Come Luciana, la protagonista del suo film, era molto giovane quando ha messo poche cose in valigia e da Madrid è volata a New York. Ana Asensio ha salutato famiglia, amici, paese natale e si è trasferita nella Grande Mela alla caccia del suo personale sogno americano.
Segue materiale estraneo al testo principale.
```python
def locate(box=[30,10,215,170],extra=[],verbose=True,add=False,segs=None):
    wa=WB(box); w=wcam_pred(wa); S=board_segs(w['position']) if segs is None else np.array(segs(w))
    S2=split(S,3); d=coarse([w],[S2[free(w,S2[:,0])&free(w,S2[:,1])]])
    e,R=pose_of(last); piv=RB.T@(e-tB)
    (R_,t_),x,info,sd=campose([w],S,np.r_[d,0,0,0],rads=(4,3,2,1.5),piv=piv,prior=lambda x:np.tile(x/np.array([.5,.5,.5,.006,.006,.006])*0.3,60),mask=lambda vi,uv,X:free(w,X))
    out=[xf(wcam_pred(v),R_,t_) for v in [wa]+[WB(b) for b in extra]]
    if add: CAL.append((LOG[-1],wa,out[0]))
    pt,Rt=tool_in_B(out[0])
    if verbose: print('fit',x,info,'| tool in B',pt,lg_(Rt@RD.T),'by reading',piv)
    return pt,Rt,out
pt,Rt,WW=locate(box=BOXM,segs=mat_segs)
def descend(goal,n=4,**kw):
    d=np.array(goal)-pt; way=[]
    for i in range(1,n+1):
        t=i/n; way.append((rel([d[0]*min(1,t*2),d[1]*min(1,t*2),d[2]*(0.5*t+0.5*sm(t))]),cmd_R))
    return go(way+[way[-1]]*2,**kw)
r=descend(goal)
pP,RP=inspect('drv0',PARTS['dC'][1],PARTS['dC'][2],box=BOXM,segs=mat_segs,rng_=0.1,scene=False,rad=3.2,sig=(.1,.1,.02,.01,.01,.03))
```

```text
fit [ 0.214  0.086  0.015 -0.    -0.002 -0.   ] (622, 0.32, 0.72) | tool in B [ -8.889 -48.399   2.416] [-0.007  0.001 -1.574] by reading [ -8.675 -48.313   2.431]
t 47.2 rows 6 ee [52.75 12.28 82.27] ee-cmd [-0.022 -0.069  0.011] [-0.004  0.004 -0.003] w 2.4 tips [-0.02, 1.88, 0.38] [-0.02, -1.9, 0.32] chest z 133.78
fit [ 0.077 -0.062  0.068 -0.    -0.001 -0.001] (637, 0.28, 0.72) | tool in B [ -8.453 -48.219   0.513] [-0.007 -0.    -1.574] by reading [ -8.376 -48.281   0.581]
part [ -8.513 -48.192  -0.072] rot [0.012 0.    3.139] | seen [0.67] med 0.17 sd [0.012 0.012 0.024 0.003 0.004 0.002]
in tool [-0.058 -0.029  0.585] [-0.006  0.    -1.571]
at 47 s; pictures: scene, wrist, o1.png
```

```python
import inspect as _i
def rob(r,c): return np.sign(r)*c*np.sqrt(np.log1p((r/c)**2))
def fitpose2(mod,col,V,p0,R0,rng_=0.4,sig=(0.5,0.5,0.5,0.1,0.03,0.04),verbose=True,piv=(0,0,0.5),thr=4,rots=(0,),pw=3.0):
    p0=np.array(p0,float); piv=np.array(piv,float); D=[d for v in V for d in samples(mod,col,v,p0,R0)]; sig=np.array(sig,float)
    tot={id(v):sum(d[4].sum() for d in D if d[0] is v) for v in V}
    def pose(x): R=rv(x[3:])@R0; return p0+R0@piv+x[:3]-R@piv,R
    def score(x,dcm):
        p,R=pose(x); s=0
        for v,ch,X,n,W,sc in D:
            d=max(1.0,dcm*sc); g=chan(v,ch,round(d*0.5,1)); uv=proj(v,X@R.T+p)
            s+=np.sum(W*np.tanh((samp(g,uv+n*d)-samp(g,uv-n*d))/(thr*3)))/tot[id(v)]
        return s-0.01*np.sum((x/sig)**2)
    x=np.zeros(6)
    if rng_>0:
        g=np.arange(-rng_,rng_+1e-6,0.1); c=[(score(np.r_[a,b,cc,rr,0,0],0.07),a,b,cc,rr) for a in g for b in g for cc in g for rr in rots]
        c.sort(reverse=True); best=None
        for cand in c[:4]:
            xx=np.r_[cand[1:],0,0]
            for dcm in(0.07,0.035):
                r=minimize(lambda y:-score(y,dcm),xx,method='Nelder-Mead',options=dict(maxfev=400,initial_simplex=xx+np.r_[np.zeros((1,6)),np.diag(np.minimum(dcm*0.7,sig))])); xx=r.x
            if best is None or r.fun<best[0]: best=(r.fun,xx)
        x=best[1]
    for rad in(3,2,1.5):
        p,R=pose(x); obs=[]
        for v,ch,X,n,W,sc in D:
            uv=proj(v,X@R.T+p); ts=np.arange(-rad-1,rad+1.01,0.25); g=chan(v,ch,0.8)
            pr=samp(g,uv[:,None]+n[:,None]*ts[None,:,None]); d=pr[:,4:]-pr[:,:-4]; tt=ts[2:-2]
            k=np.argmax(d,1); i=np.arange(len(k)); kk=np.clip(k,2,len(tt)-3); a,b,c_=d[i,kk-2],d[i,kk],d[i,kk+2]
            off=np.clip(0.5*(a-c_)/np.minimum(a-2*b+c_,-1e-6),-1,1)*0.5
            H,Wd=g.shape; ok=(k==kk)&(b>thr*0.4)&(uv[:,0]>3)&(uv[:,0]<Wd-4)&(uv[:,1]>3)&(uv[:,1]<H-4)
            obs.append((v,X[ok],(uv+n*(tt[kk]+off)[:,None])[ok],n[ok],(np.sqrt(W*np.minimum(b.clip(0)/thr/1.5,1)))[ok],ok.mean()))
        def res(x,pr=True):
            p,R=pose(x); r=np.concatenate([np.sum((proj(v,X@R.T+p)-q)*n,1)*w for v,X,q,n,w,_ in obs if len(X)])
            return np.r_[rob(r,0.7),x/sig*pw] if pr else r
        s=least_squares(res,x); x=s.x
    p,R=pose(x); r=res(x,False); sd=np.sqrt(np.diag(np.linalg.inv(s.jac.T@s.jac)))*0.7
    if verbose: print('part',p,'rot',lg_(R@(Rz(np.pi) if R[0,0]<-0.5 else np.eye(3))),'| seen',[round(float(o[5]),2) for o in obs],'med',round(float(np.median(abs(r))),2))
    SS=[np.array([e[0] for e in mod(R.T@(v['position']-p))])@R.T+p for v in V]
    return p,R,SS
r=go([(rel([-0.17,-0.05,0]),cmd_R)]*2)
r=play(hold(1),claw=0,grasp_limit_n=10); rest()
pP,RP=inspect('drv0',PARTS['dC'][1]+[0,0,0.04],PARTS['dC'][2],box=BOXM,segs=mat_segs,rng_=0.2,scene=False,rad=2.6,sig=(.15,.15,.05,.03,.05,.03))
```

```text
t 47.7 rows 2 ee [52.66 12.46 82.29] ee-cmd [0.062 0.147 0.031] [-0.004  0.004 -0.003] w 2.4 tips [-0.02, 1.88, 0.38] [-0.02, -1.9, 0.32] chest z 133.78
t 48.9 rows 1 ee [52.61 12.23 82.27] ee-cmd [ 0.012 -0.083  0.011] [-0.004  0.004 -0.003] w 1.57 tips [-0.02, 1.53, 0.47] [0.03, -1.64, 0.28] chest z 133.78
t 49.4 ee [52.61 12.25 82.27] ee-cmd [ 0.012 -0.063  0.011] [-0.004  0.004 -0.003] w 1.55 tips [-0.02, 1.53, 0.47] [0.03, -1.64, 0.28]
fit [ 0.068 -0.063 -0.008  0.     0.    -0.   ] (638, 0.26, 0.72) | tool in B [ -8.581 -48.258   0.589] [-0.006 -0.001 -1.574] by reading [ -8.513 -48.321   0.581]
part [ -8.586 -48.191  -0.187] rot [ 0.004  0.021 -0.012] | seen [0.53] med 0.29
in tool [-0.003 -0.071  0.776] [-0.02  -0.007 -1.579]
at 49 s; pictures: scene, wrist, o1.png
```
Un viaggio, un percorso di vita che la regista mette al centro di Most Beautiful Island, suo esordio alla regia.

Conosciuta come attrice per serie TV e film (The Afterlight, Zenith, The Archive), vincitrice al United Solo Theatre Festival di New York col monologo Mica’s Skin, dal best-seller spagnolo di Paloma Bravo, Ana debutta con un potente thriller psicologico, girato in 16mm, che ha fatto gridare ai critici i nomi di Polański e Cassavetes, una lucida riflessione sulle difficoltà del vivere tra le occasioni e di pericoli della grande città, specie se si è stranieri e senza documenti, specie se si è disposti a tutto pur di sopravvivere.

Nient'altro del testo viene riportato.